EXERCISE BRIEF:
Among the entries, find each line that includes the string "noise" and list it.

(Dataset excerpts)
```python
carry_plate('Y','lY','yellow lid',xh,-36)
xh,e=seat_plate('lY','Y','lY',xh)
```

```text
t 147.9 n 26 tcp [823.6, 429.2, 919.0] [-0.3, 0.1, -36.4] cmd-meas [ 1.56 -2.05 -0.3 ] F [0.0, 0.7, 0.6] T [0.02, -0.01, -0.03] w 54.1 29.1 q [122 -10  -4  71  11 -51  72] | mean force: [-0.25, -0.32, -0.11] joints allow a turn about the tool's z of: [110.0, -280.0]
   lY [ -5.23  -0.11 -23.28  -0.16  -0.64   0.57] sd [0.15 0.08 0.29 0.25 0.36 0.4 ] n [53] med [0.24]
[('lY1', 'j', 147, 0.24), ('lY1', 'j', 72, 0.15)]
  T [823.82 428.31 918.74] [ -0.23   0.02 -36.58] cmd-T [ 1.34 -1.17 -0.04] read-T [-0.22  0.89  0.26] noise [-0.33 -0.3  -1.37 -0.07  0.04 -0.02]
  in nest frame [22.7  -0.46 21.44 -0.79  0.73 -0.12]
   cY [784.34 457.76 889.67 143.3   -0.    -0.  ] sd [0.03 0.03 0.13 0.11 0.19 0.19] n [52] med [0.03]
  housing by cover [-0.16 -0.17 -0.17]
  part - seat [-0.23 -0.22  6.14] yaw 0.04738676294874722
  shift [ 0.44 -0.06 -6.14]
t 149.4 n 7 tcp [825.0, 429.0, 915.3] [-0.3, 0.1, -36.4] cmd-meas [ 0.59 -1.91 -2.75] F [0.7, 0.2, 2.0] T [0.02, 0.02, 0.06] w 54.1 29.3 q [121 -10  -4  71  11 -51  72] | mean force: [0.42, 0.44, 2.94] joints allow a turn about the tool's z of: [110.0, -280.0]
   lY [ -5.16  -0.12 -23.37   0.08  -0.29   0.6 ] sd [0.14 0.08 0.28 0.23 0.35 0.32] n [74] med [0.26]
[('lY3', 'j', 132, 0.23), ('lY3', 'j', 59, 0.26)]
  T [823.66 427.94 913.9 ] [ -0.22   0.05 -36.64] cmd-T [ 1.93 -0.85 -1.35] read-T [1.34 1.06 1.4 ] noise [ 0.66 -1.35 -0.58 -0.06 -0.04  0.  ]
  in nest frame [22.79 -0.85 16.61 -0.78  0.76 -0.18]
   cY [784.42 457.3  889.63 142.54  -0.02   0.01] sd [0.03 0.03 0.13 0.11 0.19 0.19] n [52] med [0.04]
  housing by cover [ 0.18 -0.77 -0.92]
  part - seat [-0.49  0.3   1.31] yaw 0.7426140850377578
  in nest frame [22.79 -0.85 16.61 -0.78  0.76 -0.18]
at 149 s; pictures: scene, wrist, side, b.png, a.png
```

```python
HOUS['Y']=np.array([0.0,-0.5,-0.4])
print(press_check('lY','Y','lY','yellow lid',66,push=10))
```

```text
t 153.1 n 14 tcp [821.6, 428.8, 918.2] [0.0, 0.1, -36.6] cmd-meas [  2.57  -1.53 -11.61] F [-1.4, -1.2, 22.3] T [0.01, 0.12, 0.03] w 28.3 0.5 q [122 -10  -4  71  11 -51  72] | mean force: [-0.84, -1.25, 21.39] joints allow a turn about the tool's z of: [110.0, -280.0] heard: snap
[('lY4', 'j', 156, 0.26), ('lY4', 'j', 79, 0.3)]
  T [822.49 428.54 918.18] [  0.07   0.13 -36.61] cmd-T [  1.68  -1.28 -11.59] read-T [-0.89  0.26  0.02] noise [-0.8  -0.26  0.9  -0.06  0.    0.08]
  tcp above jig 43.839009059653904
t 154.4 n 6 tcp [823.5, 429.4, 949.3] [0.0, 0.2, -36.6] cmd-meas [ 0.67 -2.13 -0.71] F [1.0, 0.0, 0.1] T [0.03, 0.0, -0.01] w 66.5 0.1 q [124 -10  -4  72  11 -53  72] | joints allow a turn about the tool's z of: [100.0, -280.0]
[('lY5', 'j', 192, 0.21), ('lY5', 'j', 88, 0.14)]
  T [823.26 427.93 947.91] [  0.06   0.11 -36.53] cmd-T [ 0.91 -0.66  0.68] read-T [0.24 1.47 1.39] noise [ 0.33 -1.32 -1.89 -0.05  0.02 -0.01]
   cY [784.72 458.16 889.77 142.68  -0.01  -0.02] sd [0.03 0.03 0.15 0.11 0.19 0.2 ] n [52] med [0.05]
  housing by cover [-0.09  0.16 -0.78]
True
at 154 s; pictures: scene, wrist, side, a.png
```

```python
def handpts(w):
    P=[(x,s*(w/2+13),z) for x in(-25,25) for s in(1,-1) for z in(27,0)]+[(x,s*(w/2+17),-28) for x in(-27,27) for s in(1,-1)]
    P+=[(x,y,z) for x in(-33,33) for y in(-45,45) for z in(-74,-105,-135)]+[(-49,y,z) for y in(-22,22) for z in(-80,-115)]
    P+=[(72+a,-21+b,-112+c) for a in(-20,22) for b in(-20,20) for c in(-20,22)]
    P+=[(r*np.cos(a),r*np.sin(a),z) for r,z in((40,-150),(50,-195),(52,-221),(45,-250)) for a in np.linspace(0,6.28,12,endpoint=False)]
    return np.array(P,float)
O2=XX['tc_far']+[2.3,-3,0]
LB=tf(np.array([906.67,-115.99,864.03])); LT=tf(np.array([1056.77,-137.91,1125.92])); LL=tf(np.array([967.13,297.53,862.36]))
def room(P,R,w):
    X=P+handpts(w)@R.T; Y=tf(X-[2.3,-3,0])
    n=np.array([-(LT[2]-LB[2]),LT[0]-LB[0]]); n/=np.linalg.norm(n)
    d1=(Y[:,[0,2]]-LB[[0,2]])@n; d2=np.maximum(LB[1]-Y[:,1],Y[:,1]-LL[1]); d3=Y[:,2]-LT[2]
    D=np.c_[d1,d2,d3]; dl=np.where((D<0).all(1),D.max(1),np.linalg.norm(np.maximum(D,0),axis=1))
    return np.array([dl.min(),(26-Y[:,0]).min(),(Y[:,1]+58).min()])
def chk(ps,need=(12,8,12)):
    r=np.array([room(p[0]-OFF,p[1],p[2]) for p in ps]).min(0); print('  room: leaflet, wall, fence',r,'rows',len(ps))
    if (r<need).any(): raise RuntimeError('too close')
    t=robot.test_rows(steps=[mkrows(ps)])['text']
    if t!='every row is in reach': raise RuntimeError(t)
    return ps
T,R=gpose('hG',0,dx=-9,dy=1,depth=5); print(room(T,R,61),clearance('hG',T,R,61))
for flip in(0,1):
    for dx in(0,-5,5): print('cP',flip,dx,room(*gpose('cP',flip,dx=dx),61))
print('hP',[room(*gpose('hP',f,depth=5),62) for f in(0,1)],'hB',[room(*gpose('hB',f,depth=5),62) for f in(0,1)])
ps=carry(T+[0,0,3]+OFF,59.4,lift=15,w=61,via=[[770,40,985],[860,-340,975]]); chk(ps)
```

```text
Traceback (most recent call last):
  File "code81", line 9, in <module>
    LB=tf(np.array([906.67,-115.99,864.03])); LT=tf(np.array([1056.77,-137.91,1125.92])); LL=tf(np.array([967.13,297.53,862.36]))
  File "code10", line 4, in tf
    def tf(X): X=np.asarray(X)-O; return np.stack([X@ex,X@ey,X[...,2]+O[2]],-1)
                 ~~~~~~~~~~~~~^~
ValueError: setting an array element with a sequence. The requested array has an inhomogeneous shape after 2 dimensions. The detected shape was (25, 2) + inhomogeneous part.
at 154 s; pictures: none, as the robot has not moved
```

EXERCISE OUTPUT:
  T [823.82 428.31 918.74] [ -0.23   0.02 -36.58] cmd-T [ 1.34 -1.17 -0.04] read-T [-0.22  0.89  0.26] noise [-0.33 -0.3  -1.37 -0.07  0.04 -0.02]
  T [823.66 427.94 913.9 ] [ -0.22   0.05 -36.64] cmd-T [ 1.93 -0.85 -1.35] read-T [1.34 1.06 1.4 ] noise [ 0.66 -1.35 -0.58 -0.06 -0.04  0.  ]
  T [822.49 428.54 918.18] [  0.07   0.13 -36.61] cmd-T [  1.68  -1.28 -11.59] read-T [-0.89  0.26  0.02] noise [-0.8  -0.26  0.9  -0.06  0.    0.08]
  T [823.26 427.93 947.91] [  0.06   0.11 -36.53] cmd-T [ 0.91 -0.66  0.68] read-T [0.24 1.47 1.39] noise [ 0.33 -1.32 -1.89 -0.05  0.02 -0.01]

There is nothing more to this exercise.